Independent Component Analysis (ICA) uses a measure of non-Gaussianity to identify latent sources from data and estimate their mixing coefficients (Shimizu et al., 2006). Meanwhile, higher-order Orthogonal Machine Learning (OML) exploits non-Gaussian treatment noise to provide more accurate estimates of treatment effects in the presence of confounding nuisance effects (Mackey et al., 2018). Remarkably, we find that the two approaches rely on the same moment conditions for consistent estimation. We then seize upon this connection to show how ICA can be effectively used for treatment effect estimation. Specifically, we prove that linear ICA can consistently estimate multiple treatment effects, even in the presence of Gaussian confounders, and identify regimes in which ICA is provably more sample-efficient than OML for treatment effect estimation. Our synthetic demand estimation experiments confirm this theory and demonstrate that linear ICA can accurately estimate treatment effects even in the presence of nonlinear nuisance.

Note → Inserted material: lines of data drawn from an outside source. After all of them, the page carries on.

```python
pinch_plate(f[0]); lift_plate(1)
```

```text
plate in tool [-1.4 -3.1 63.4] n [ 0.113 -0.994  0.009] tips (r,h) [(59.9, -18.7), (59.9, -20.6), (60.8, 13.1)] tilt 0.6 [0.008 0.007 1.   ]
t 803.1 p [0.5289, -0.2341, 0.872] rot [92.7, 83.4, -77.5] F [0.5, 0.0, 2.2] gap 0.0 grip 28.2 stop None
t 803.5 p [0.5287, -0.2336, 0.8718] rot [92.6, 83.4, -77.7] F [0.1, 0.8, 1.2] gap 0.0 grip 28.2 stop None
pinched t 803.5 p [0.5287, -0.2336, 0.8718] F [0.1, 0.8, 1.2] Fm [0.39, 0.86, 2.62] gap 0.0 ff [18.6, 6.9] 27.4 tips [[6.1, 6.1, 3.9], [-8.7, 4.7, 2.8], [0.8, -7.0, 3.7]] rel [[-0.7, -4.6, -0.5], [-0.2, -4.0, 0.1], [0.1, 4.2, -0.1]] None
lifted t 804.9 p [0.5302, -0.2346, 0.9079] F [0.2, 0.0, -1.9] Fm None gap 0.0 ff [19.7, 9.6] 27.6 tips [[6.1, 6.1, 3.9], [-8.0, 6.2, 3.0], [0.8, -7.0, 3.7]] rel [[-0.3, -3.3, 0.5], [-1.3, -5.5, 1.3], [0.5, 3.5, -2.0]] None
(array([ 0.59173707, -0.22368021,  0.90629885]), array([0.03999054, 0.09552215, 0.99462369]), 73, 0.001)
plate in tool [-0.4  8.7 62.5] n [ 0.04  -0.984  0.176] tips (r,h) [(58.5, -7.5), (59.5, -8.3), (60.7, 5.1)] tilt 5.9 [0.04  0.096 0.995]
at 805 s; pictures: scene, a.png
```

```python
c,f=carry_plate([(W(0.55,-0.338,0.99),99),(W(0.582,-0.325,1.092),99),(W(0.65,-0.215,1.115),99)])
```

翻译：独立成分分析（ICA）利用非高斯性度量从数据中识别潜在源并估计其混合系数（Shimizu等人，2006）。与此同时，高阶正交机器学习（OML）利用非高斯处理噪声，在存在混杂干扰效应的情况下提供更准确的处理效应估计（Mackey等人，2018）。值得注意的是，我们发现这两种方法依赖于相同的矩条件来实现一致估计。我们继而利用这一关联，展示了ICA如何能有效用于处理效应估计。具体而言，我们证明了线性ICA能够一致地估计多重处理效应，即使存在高斯混杂因子，并识别出在哪些情况下ICA在处理效应估计上可证明比OML具有更高的样本效率。我们的合成需求估计实验验证了该理论，并证明线性ICA即使在存在非线性干扰的情况下也能准确估计处理效应。